Tuesday 29 November 2011

The autumn statement - for better and for worse


Make no mistake, today's Autumn Statement by the Chancellor, George Osborne (above) is very, very, very bad news for every Briton. Despite a sequence of quite well thought-out and welcome measures - especially on lending to small and medium-sized firms, credit easing and infrastructure spending - the forecasts coming out of the Office for Budget Responsibility overwhelm all of that in a tsunami of gloom.

The OBR used to say that growth this year, and over the next two years, would be between two and three per cent. Now it's likely to be less than one per cent this year and next, and then only just two per cent in 2013.

Why? Ministers would have you believe this is due to the crisis in the Eurozone. It's not true. It's in fact due to the enormous risk that Liberal Democrats and Conservatives launched out upon in their austerity drive - a high-stakes gamble that this column always opposed.

Unemployment has been rising for months; consumer confidence flatlining; growth stagnating. In fact, it's been clear since the spring that something is very, very wrong with the British economy. What's wrong is a massive hole where demand should be. John Maynard Keynes, that great master of twentieth century British economics, would say something very simple now: borrow. Spend. Look confident. Talk the economy up. Ministers' failure to do that since May 2010 has done immeasurable harm to many companies, many lives and many of Britain's poorer regions (who just got told, with the end of national pay bargaining, that they're getting their economies hacked back yet again).

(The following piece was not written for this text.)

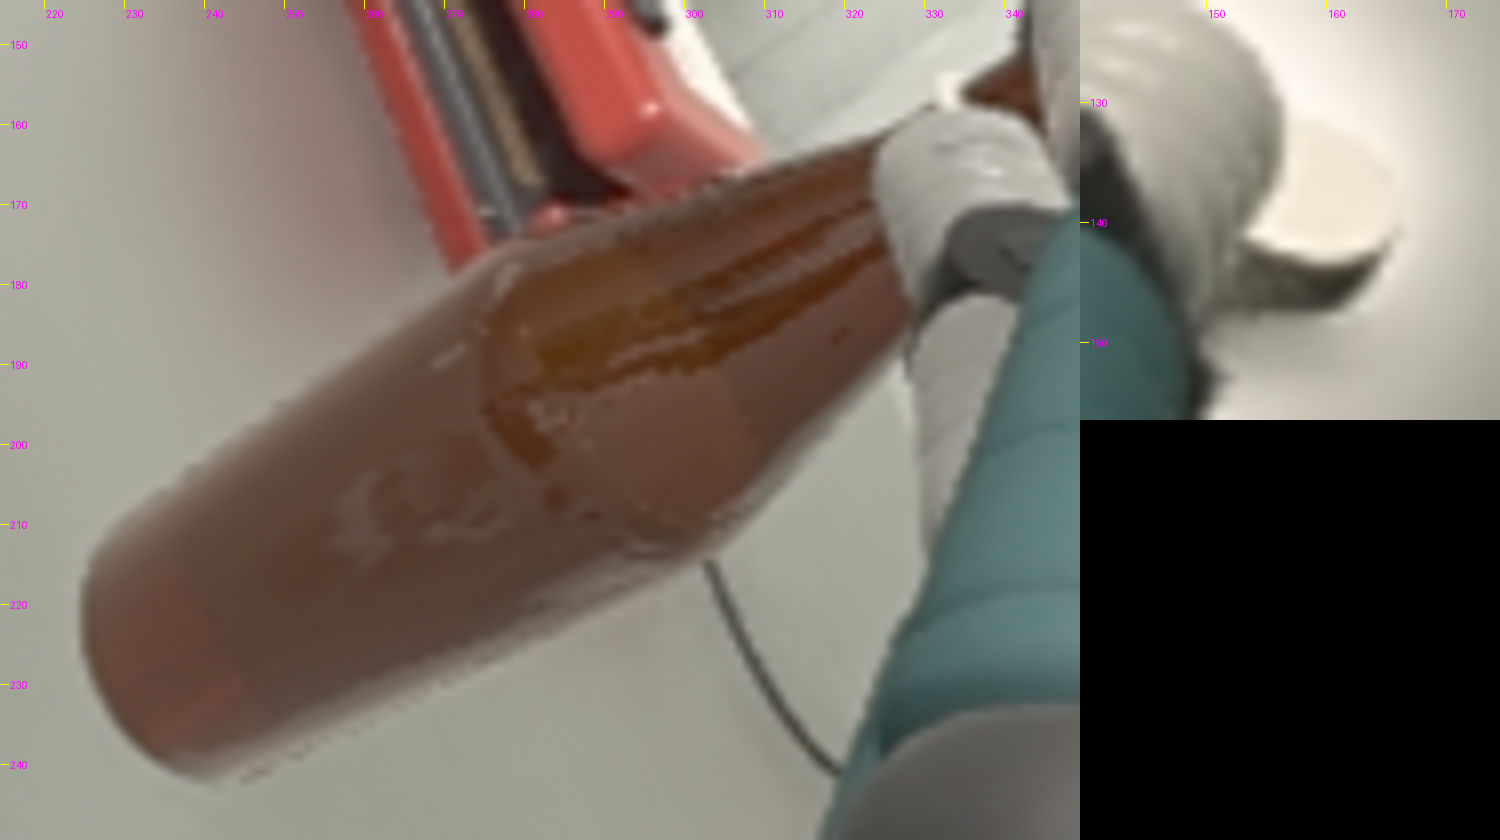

And although lots of Mr Osborne's ideas announced today are good, they represent only a partial U-turn - an L-turn, perhaps. New youth employment programmes? Then why scrap the Future Jobs Fund in 2010? More infrastructure funding? Why did you cut £50bn from it last year? More lending for small firms? Why did you go so easy on the banks during the ill-fated Project Merlin, then? The questions go on and on.

What lies ahead is now a long, grim slog. There will be round after round of public sector spending cuts. There will be higher taxes. There will be higher unemployment and more uncertainty. And the debt stock still won't peak until early in 2015 - just before the next General Election. All because growth is likely to be so slow.

Tell me again what a good idea it is to take a lot of risks?